JOHN
S. GORDON
October 30, 2001
ARIZONA MAN GETS NEARLY SIX YEARS IN PRISON
FOR PARTICIPATING IN MASSIVE TAX FRAUD RING
A Scottsdale resident has been sentenced to 71 months in federal
prison for conspiring with others to submit numerous false federal income
tax returns that sought refunds in the names of people whose identities
were fraudulently obtained from the database of a Los Angeles County agency.

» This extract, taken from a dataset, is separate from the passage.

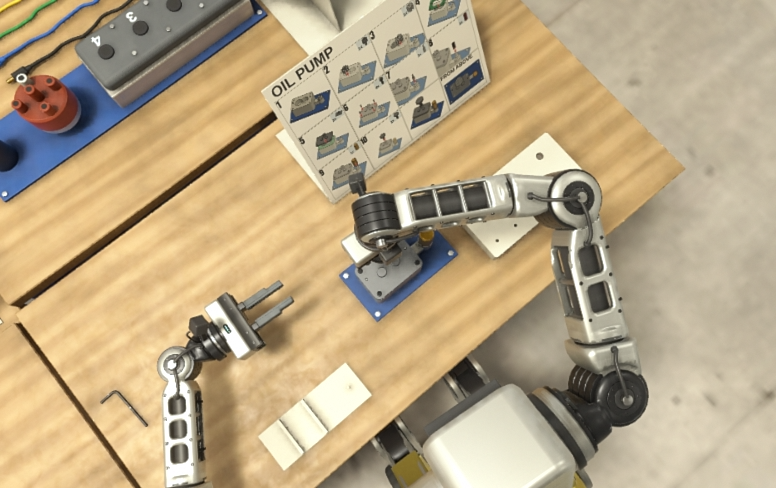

Julius Alli, 41, who at the time of the offenses resided in Granada
Hills, California, was sentenced Monday afternoon in federal court in Los
Angeles. In addition to the prison term, United States District Judge George
H. King ordered Alli to pay $38,500 in restitution to the Internal Revenue
Service. That restitution figure represents about half of the money paid
out by the IRS in relation to fraudulent tax returns for which Alli was
held accountable.
Alli was convicted just over one year ago of five felony counts
– conspiracy to file false income tax returns and four counts of filing
bogus returns. After a four-day trial, a federal jury deliberated for one
day before delivering guilty verdicts on all counts alleged in a five-count
indictment.
The evidence presented at trial showed that Alli used the names
and Social Security numbers of unsuspecting adults and children to file
fraudulent tax returns. Alli received the names and related information
from county database lists obtained through his former wife, who at the
time of the criminal conduct in 1994 worked for the Los Angeles County
Department of Children and Family Services.
Alli and his co-conspirators used the information to prepare
multiple false tax returns in 1994 for income allegedly earned in 1993.
The evidence showed that Alli and others rented private post office boxes
in Southern California and Phoenix, where they planned to receive refund
checks from the IRS.
The IRS estimates that the entire scheme netted approximately
$1 million before it was uncovered.
The conviction of Alli culminates a series of prosecutions against
members of this tax fraud ring. The prosecutions began in 1998 with “tax
day” searches and arrests that targeted one of the largest multiple-party
tax refund schemes ever. Previously charged and convicted were:
? Barry Nnanna, 40, of Sherman Oaks, who was convicted in June
1999 of conspiracy, false claims, and bank fraud. He was sentenced in September
1999 to 57 months in federal prison.
? Samuel Aragbaye, 49, and his wife, Olibisi Aragbaye, 41, both
of Riverside, who were sentenced in September 1999 to 78 months and 24
months, respectively, in prison, for their role in the scheme.
? Gabriel Popoola, 49, of Hawthorne, who received a sentence
of 18 months in prison for his role in the scheme.
? Dele Akanmu, 46, of Los Angeles, who pleaded guilty to the
scheme and was sentenced to two years in prison.
The cases against Alli and the other defendants were investigated
by Internal Revenue Service Criminal Investigation.